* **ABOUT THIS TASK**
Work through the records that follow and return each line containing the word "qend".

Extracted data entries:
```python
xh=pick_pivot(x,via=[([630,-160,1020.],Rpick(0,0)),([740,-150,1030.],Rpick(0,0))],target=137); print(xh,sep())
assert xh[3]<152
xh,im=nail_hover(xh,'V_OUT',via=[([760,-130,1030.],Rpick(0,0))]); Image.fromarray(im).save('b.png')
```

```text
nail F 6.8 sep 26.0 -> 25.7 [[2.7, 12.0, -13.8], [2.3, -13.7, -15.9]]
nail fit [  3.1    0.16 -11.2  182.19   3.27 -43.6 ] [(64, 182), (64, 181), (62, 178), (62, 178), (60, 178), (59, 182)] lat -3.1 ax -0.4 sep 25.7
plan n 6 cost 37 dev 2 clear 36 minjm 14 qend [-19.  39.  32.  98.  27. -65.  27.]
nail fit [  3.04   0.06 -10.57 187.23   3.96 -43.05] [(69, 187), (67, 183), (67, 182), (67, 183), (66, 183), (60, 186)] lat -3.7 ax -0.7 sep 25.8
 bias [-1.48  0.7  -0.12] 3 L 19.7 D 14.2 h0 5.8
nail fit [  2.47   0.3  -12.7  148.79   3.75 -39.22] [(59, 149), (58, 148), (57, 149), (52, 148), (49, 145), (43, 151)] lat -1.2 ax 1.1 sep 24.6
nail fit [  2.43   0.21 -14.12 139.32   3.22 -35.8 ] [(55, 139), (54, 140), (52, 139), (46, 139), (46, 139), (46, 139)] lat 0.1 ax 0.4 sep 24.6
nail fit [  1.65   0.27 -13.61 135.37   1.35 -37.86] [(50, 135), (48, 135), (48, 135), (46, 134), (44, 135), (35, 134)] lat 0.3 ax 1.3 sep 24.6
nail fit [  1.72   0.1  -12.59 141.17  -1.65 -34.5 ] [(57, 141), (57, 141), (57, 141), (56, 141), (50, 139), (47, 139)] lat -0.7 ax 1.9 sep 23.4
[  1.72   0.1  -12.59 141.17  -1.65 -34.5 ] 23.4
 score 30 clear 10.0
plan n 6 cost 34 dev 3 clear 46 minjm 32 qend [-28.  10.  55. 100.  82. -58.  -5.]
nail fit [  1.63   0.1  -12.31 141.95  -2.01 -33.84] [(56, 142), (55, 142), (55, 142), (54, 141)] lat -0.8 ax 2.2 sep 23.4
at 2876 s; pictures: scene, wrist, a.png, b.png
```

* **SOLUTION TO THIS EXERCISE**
plan n 6 cost 37 dev 2 clear 36 minjm 14 qend [-19.  39.  32.  98.  27. -65.  27.]
plan n 6 cost 34 dev 3 clear 46 minjm 32 qend [-28.  10.  55. 100.  82. -58.  -5.]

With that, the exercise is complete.